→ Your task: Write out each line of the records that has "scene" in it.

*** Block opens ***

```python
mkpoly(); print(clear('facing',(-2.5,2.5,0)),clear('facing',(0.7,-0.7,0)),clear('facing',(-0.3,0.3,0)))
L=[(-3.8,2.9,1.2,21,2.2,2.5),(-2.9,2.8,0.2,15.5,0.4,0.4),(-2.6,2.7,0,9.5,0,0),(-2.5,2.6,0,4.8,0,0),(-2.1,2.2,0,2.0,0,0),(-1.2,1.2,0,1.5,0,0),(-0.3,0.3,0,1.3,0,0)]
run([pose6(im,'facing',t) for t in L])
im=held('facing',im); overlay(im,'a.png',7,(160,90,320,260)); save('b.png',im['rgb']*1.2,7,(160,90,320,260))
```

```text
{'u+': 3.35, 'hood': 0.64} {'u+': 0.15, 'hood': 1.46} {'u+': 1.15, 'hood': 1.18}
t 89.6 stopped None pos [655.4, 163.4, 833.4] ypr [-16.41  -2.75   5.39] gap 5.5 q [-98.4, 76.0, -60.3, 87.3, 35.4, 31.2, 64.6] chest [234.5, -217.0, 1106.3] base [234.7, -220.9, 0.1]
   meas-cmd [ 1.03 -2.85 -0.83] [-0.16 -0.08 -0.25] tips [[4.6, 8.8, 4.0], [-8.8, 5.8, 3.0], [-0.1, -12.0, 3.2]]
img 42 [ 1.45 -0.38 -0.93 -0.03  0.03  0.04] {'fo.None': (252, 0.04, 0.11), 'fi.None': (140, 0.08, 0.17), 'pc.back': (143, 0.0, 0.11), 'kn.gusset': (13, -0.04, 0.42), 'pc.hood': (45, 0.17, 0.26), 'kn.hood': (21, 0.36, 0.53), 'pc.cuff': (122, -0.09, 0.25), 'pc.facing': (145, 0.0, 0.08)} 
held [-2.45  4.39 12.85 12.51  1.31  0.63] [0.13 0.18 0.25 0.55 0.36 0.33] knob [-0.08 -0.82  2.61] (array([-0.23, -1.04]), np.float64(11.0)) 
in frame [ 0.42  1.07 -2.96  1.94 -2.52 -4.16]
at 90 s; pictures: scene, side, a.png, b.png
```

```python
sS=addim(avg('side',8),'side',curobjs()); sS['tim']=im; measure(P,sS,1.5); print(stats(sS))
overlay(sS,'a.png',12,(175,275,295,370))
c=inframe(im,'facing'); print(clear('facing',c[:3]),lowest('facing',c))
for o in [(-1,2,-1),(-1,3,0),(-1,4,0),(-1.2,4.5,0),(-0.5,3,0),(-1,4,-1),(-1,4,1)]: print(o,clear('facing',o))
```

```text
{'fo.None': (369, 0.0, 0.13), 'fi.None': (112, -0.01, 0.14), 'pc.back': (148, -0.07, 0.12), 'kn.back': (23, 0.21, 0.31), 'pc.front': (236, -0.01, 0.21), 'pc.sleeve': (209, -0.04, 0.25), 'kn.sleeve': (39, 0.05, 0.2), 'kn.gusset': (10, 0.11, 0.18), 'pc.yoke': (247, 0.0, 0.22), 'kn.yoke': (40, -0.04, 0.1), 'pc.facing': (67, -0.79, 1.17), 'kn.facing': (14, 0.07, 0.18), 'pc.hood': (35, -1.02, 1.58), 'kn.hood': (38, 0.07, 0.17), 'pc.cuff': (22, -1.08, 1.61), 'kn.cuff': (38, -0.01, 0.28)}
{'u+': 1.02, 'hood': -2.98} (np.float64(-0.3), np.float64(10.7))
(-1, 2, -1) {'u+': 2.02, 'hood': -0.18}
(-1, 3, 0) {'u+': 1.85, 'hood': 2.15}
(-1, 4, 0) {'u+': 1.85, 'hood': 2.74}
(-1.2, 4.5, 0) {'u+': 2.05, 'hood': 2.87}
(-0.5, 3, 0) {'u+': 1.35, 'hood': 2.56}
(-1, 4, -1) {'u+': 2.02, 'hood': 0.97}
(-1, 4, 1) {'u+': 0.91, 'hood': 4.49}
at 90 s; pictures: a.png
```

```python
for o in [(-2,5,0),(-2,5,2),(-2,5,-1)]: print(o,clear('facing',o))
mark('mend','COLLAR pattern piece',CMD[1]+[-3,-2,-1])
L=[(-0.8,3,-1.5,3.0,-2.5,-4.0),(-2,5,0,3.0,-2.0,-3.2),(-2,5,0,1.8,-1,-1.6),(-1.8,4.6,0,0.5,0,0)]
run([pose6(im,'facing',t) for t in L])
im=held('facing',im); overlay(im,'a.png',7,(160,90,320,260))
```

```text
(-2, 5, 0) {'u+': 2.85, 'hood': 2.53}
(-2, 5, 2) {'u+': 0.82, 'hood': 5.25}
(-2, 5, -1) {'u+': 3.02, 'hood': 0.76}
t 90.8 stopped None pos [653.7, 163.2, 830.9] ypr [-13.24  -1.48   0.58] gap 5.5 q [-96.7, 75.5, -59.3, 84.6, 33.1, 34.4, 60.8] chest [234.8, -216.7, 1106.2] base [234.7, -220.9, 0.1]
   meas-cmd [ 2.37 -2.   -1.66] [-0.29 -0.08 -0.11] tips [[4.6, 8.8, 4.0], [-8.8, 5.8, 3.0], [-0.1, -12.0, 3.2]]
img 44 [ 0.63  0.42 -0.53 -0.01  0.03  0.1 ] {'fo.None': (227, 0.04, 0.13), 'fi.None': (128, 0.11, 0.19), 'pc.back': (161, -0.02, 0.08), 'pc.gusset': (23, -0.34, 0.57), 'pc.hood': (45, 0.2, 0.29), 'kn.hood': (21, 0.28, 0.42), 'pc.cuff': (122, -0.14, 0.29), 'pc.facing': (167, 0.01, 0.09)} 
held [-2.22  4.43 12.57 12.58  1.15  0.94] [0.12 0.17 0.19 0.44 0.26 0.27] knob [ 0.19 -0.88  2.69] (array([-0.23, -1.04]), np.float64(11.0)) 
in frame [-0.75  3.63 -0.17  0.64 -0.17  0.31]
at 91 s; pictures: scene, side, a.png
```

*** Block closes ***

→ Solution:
at 90 s; pictures: scene, side, a.png, b.png
at 91 s; pictures: scene, side, a.png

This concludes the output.